By Martin Plaut

Raymond Louw – editor and campaigner for press freedom in South Africa and CJA stalwart – has died aged 92. He was a towering figure: brave and resolute in the face of extraordinary pressure from the apartheid state.
He edited the Rand Daily from 1966 to 1978, a term which exactly mirrored the premiership of John Vorster, one of South Africa’s most notorious leaders. Under his editorship the paper had an unrivalled reputation for exposing the worst excesses of government. This included the Muldergate scandal, when the regime bought journalists and editors at home and abroad, in an attempt to improve its international image. During Louw’s editorship of the Rand Daily Mail, studies found more than 70 percent of the United Nations’ material on apartheid came from his newspaper.

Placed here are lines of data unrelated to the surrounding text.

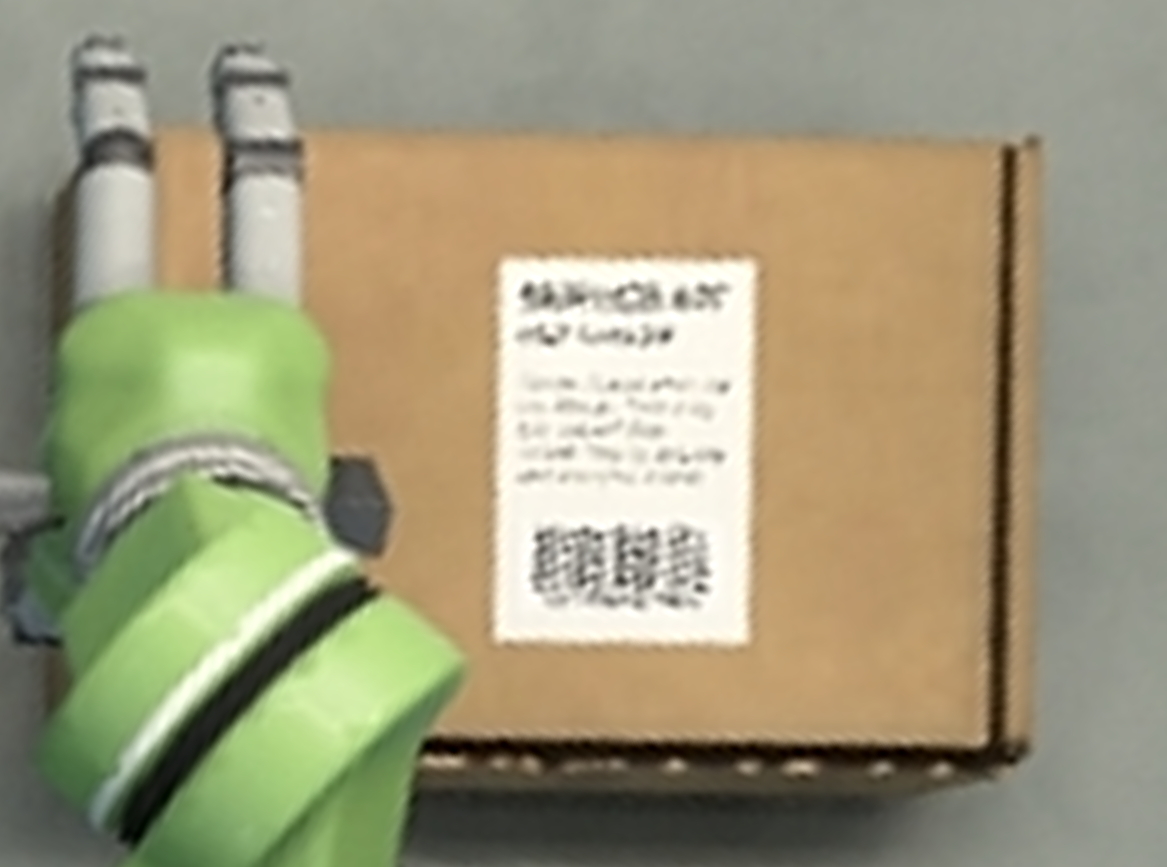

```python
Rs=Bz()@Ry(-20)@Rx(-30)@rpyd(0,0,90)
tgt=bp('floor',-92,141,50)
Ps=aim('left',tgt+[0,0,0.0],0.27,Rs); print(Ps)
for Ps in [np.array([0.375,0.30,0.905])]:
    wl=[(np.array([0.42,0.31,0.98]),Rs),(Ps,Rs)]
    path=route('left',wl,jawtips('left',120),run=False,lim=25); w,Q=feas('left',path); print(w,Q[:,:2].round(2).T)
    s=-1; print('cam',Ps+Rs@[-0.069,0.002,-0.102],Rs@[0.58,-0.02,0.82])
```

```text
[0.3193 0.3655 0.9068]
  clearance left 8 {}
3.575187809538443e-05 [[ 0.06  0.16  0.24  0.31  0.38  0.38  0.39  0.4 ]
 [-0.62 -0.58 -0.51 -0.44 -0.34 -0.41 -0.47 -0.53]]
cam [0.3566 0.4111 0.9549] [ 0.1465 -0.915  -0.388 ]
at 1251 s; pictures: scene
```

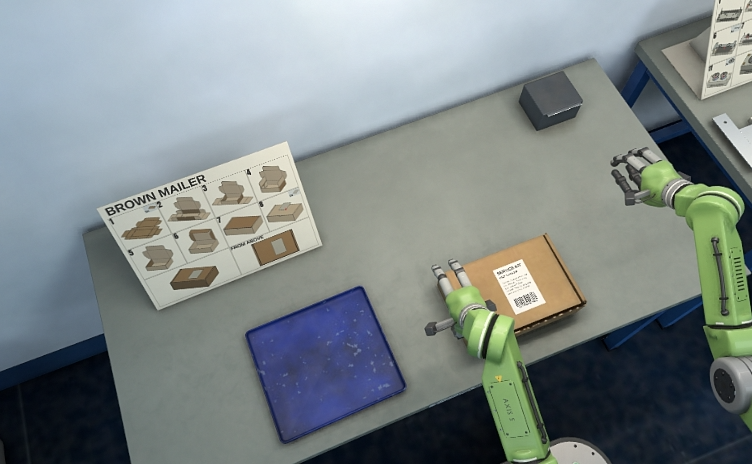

After the end of apartheid Louw continued to champion press freedom. At the time of the country’s first fully democratic elections in 1994, he helped to lead the Independent Media Commission, which attempted (not always successfully) to ensure impartiality within the state-owned media. He helped found the Media Business Training Foundation at Wits University, which trained black business journalists. He played a prominent role in several international organisations – including PEN.
Margie Orford, the novelist and former South African PEN president, described him as a man of “such integrity, intelligence, principle and compassion”. She added: “He taught me how to hear the views of others with an open mind and open heart. He was unfailingly courteous and patient but on matters of principle he was uncompromising.”